A questo proposito si sarebbe spinto a suggerire alcuni pezzi da novanta che lo avevano supportato in passato: tra questi David Plouffe, che ha gestito la sua corsa alla Casa Bianca nel 2008, esempio di stratega di cui Biden avrebbe bisogno. Il colloquio tra i due esponenti del ticket del 2008 e 2012 sarebbe avvenuto durante un pranzo privato alla Casa Bianca, in occasione del quale Obama si sarebbe focalizzato sulla “buona pratica del 2012” più che su quella del 2008. In quelle elezioni Usa, infatti, alcuni dei suoi principali consiglieri, tra cui David Axelrod e Jim Messina, lasciarono il team della Casa Bianca per farsi carico della campagna elettorale per la sua rielezione.
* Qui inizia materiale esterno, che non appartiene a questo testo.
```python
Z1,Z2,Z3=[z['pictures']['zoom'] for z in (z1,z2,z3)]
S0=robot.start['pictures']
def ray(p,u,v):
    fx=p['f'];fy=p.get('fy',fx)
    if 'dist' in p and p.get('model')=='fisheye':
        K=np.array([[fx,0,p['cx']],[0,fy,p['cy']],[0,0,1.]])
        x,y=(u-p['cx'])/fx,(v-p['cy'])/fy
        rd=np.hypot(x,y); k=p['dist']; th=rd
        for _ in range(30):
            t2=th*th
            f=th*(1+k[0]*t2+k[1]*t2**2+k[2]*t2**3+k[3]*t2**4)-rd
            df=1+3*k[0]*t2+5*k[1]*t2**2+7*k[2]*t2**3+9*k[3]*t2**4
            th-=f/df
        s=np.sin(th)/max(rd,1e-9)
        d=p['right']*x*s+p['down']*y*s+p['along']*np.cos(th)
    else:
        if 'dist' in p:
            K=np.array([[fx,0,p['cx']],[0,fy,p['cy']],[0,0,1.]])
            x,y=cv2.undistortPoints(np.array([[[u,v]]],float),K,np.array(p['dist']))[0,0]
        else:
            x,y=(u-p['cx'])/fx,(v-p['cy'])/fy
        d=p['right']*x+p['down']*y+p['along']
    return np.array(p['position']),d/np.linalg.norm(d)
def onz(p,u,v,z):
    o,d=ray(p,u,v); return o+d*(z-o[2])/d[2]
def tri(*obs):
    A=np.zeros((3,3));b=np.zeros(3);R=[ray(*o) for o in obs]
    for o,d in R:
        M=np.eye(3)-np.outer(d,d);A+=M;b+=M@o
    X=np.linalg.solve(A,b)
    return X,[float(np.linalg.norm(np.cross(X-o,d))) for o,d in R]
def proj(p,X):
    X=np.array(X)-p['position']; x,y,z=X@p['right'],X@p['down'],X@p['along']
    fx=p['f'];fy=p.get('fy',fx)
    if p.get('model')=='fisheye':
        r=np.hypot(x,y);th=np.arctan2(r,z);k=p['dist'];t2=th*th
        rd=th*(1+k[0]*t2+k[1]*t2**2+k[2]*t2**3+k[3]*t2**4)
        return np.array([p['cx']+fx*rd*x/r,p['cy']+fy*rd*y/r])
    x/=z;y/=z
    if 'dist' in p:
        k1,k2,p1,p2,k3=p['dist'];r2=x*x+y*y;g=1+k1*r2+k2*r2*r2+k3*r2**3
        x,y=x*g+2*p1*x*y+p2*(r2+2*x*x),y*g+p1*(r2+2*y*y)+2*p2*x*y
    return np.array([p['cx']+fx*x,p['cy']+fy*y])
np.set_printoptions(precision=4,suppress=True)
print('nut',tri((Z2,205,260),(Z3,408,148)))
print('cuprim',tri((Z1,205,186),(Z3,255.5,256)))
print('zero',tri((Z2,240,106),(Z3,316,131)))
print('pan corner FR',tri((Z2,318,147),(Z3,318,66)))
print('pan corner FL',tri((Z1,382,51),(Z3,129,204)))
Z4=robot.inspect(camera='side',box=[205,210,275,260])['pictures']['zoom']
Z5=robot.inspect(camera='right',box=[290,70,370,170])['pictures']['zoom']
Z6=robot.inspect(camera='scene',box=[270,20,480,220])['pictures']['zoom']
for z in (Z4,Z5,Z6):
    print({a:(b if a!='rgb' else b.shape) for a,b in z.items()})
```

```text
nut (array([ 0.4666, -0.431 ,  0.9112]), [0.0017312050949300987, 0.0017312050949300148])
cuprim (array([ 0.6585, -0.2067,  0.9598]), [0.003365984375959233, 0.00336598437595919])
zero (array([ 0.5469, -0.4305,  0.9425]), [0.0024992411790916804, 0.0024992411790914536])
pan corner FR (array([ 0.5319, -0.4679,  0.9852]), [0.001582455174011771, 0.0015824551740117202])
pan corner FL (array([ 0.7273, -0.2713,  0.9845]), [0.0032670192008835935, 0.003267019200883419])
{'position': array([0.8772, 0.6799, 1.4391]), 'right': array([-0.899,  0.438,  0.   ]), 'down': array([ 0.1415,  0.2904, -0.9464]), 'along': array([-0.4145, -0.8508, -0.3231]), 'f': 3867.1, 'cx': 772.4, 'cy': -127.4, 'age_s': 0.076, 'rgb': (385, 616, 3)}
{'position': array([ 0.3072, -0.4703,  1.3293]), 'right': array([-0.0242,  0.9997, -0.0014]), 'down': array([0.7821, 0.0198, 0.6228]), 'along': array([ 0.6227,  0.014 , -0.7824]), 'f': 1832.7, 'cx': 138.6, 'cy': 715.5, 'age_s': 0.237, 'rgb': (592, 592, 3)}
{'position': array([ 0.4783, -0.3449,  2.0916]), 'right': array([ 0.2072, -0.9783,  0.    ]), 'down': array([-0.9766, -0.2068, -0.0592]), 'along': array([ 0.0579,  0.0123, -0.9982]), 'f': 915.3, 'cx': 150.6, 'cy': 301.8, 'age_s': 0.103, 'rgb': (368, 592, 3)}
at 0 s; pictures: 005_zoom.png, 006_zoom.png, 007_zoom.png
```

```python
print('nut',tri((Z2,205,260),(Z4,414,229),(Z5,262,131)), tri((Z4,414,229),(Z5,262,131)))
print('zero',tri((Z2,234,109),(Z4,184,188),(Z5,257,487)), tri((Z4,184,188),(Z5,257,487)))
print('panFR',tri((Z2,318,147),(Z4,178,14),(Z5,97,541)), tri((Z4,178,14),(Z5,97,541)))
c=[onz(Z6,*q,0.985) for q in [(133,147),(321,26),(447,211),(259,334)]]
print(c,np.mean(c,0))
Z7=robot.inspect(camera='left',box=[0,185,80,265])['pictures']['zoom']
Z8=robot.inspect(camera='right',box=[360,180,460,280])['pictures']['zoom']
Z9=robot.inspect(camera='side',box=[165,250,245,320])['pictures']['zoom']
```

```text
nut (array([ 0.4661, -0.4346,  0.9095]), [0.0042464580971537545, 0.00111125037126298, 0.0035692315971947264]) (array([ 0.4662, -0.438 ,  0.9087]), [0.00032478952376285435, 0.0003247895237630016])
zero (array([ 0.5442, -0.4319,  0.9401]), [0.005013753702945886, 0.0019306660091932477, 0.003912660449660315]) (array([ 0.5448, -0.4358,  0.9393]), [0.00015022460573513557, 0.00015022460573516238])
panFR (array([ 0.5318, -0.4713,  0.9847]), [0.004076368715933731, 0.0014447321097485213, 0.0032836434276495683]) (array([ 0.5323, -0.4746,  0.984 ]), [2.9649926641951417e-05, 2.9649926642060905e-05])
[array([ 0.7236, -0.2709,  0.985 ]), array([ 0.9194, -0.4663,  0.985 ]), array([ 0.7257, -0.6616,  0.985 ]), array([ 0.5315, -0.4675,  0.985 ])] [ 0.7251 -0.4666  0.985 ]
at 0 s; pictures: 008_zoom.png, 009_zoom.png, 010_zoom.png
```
Biden, invece, starebbe erroneamente lasciando le carte mescolate, concedendo ai componenti della sua Camelot presidenziale di condurre, allo stesso tempo, la campagna per le elezioni Usa 2024.

Questo aspetto allungherebbe eccessivamente i tempi di reazione della campagna. Un esempio fra tutti: Julie Chavez Rodriguez, responsabile della campagna elettorale di Biden, opera da Wilmington, città natale del presidente. I principali consiglieri della Casa Bianca, invece, lavorano da Washington, a più di 100 miglia di distanza: questo significa che ogni mossa elettorale viene prima discussa nella capitale, per poi essere recepita dal team elettorale che non avrebbe quella capacità di risposta rapida necessaria ad una situazione in continua evoluzione.

Raccolta fondi e piccole donazioni: la strategia migliore per vincere le elezioni Usa

Secondo le fonti citate dal Post a condizione di anonimato, Biden avrebbe accolto il suggerimento di rivolgersi agli ex collaboratori di Obama. Quest’ultimo, inoltre, avrebbe anche dettato la linea “editoriale” della campagna elettorale: ai collaboratori del presidente americano sarebbe stato chiesto di mantenere un livello di comunicazione decisamente aggressivo. Il vero nemico, infatti, è lo zoccolo duro dell’elettorato di fedelissimi di Trump, oltre ad un impero dei media conservatori nettamente sbilanciato verso il tycoon. Obama non si sarebbe impegnato a sollecitare meri cambiamenti strutturali nella campagna di Biden, ma anche a spingere per la raccolta fondi, di cui fu mattatore nel 2008. Ma ha riscosso successi anche in favore di Biden, che ha aiutato a raccogliere quattro milioni di dollari in piccole donazioni, inclusi 2,6 milioni di dollari attraverso il concorso “Incontra i presidenti“.

Il ritorno dell'”effetto Obama”?

Il ruolo che Obama ha avuto nelle scorse elezioni Usa di metà mandato è stato potentissimo. L’elettorato dem ricorda ancora di quando fece scintille in quel di Las Vegas, intervenuto al fianco di Steve Sisolak, in corsa per la riconferma a governatore del Nevada, e la senatrice Catehrine Cortez Masto, che cercava la conferma del suo seggio. Obama era giunto sul palco accompagnato dal brano degli U2 City of Blinding Lights, galvanizzando la platea. Alcuni giorni prima, a Milwaukee il copione era stato il medesimo: in quelle occasioni era ritornato prepotente il Yes we can, intonato anche da elettori giovanissimi (quella gen Z che ha salvato i dem dalla red wave) che nel 2008 erano ancora troppo giovani per votare.

Nessuno più richiesto di lui negli eventi dem dell’autunno 2022: raccolte fondi, brevi video, comizi. Tanto da far battere in ritirata il presidente Biden, leader dem solo sulla carta. A sostenerlo nell’Amarcord presidenziale, l’inossidabile Bill Clinton, che scese in campo per i deputati Pat Ryan e Sean Patrick Maloney, impegnati in difficili campagne per la rielezione anche a causa della ridefinizione dei distretti elettorali.